<レスリング:明治杯全日本選抜選手権>◇17日◇第3日◇東京体育館◇女子フリースタイル57キロ級
21年東京大会でオリンピック(五輪)2連覇の金城(旧姓川井)梨紗子(28=サントリービバレッジソリューション)が、準決勝で完敗した。3連覇が懸かる24年パリ五輪出場の可能性が自力では消滅した。
初戦の準々決勝は田村生吹(23=自衛隊)を破ったが、準決勝で現役世界女王の桜井つぐみ(21=育英大)に1-11で完敗。第2ピリオド(P)序盤までは1-1と接戦だったものの、バックを取られて1-5とされた後はローリングに抵抗できず、テクニカルフォールまで連続失点した。
東京五輪の直後、元選手の金城希龍さんと結婚。昨年5月に第1子の女児を出産した。伊調馨の4連覇、吉田沙保里の3連覇に次ぐ快挙とともに、五輪では日本初となる「ママでも金」を目指していた。

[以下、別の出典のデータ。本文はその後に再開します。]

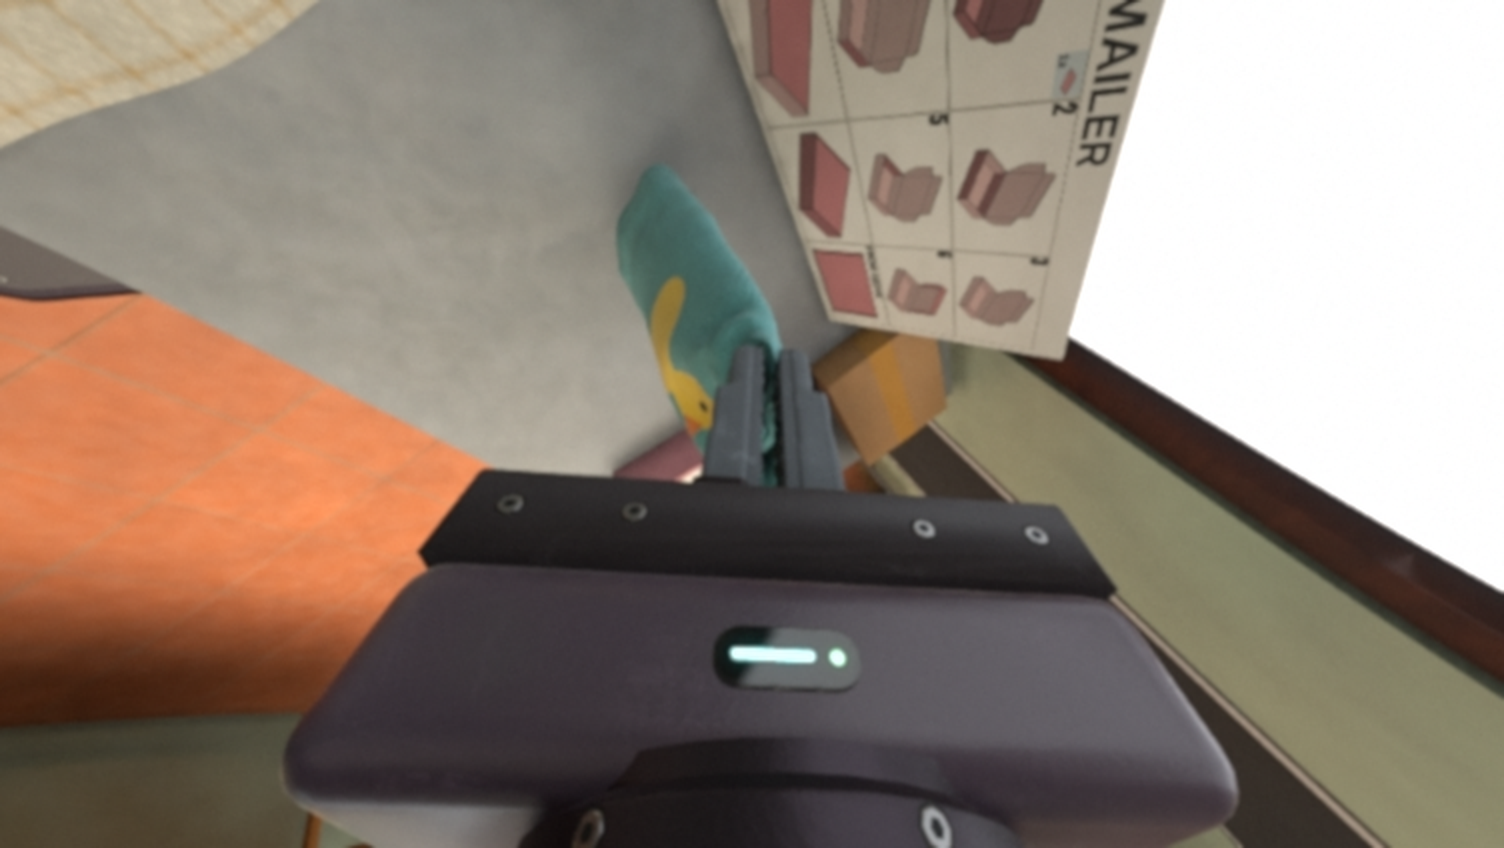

昨年10月の全日本女子オープンに非五輪階級の59キロ級で出場し、実戦復帰V。同12月の天皇杯全日本選手権も、同じ階級で5年ぶりの日本一に返り咲いた。この明治杯から五輪階級の57キロ級に戻し、優勝して7月の世界選手権(9月、セルビア)代表決定プレーオフに持ち込み、世界の表彰台に立って、パリ切符をつかむ-。その算段だったが、産休中に台頭した昨年世界一の桜井に世代交代を許した形となった。
前日16日には、妹の友香子(25=サントリービバレッジソリューション)も決勝で敗戦。東京五輪で「姉妹で金」を果たした62キロ級から68キロ級に上げたが、こちらもパリ切符獲得が非常に厳しくなっていた。
57キロ級の決勝は昨年の全日本女王、南條早映(東新住建)と桜井が対戦する。南條が勝てば世界選手権代表に内定。21年の銅以来となるメダルを獲得すれば、パリ五輪代表に決まる。桜井が勝てばプレーオフへ。世界代表になった場合は2連覇とパリ出場権の確保を目指す。
2人のどちらかが世界選手権の表彰台に立った時点で、金城の五輪3連覇が断たれることになる。